Problem with dimension slider when adding array as new layer for OME-TIFF

Hi guys,

I tried to customize the Napari viewer a bit in order to read CZIs (inspired by the webinar). While this works fine for CZIs I stumbled into a strange issue when opening an OME-TIFF the same way.

As one can see the two channels are added as separate layers, where each channel T=10 and Z=15. But in the viewer the Z-Slider shows 0-13 (–> Z=14) while the T-Slider shows correctly 0-9 (–> T=10).

When opening the OME-TIFF in ZEN it correctly shows T=10 and Z=15 and when opening the original CZI in Napari it also shows the correct dimensions.

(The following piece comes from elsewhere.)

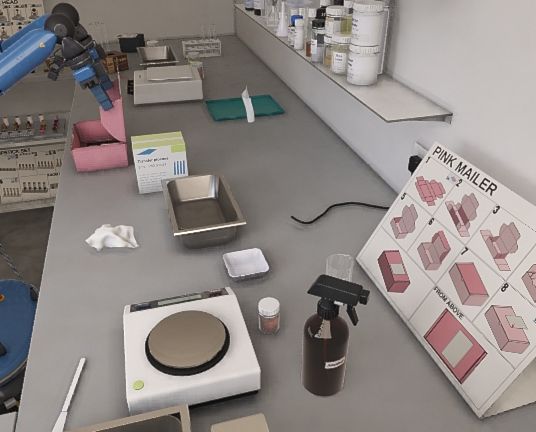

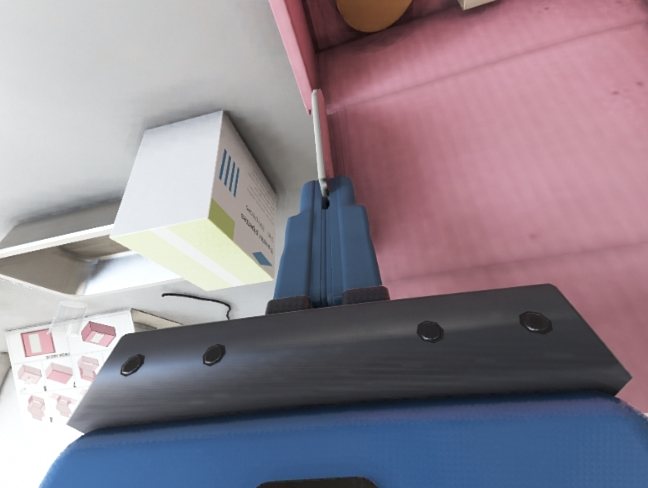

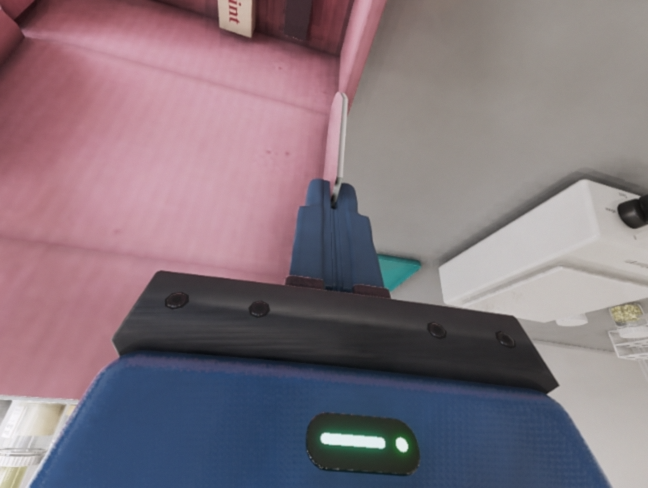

Has anyone an idea why my mistake could be? The code used to add the individual layers is attached.

Thx, sebi06

Opening the OME-TIFF

Opening the CZI (used to create the OME-TIFF)

Opening both in ZEN

def add_napari(array, metadata,
               blending='additive',
               gamma=0.75,
               verbose=True,
               use_pylibczi=True,
               rename_sliders=False):
    """Show the multidimensional array using the Napari viewer

    :param array: multidimensional NumPy.Array containing the pixeldata
    :type array: NumPy.Array
    :param metadata: dictionary with CZI or OME-TIFF metadata
    :type metadata: dict
    :param blending: NapariViewer option for blending, defaults to 'additive'
    :type blending: str, optional
    :param gamma: NapariViewer value for Gamma, defaults to 0.85
    :type gamma: float, optional
    :param verbose: show additional output, defaults to True
    :type verbose: bool, optional
    :param use_pylibczi: specify if pylibczi was used to read the CZI file, defaults to True
    :type use_pylibczi: bool, optional
    """

    # create scalefcator with all ones
    scalefactors = [1.0] * len(array.shape)

    if metadata['ImageType'] == 'ometiff':

        # find position of dimensions
        dimpos = get_dimpositions(metadata['Axes_aics'])

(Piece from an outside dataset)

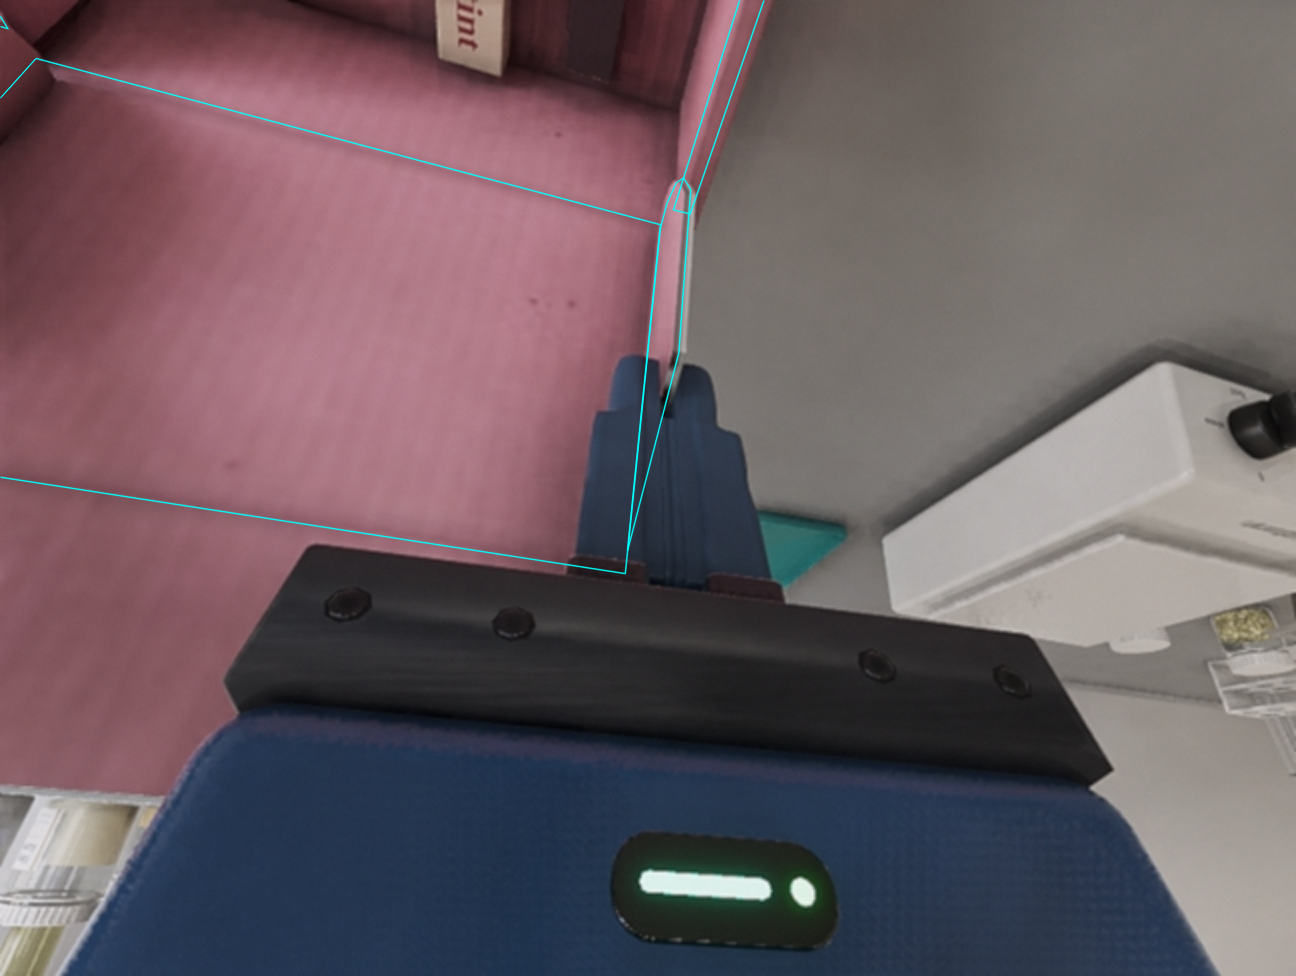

        # get the scalefactors from the metadata
        scalef = imf.get_scalefactor(metadata)

        # modify the tuple for the scales for napari
        scalefactors[dimpos['Z']] = scalef['zx']

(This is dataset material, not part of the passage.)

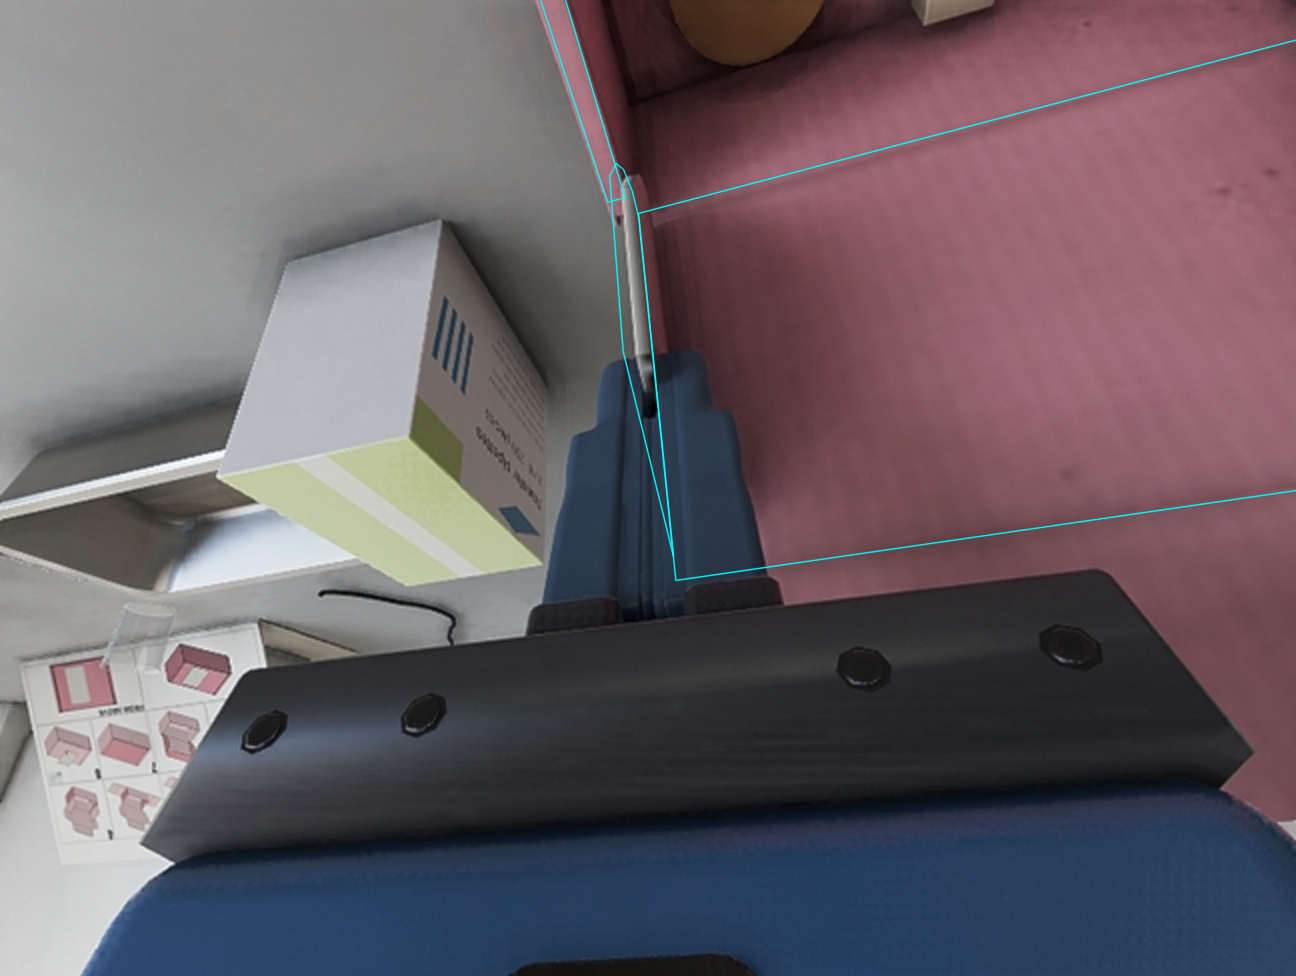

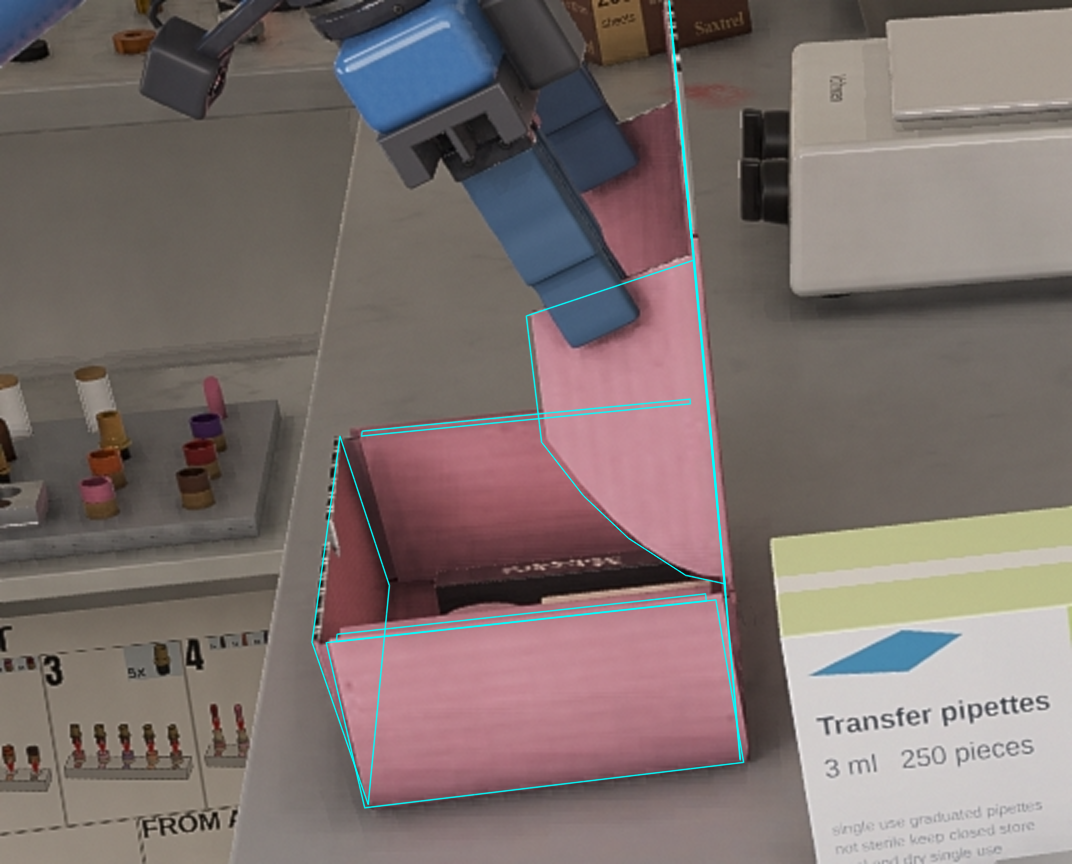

        # remove C dimension from scalefactor
        scalefactors_ch = scalefactors.copy()
        del scalefactors_ch[dimpos['C']]

        # add all channels as layers
        for ch in range(metadata['SizeC']):

            try:
                # get the channel name
                chname = metadata['Channels'][ch]
            except:
                # or use CH1 etc. as string for the name
                chname = 'CH' + str(ch + 1)

            # cutout channel
            channel = array.take(ch, axis=dimpos['C'])
            print('Shape Channel : ', ch, channel.shape)
            new_dimstring = metadata['Axes_aics'].replace('C', '')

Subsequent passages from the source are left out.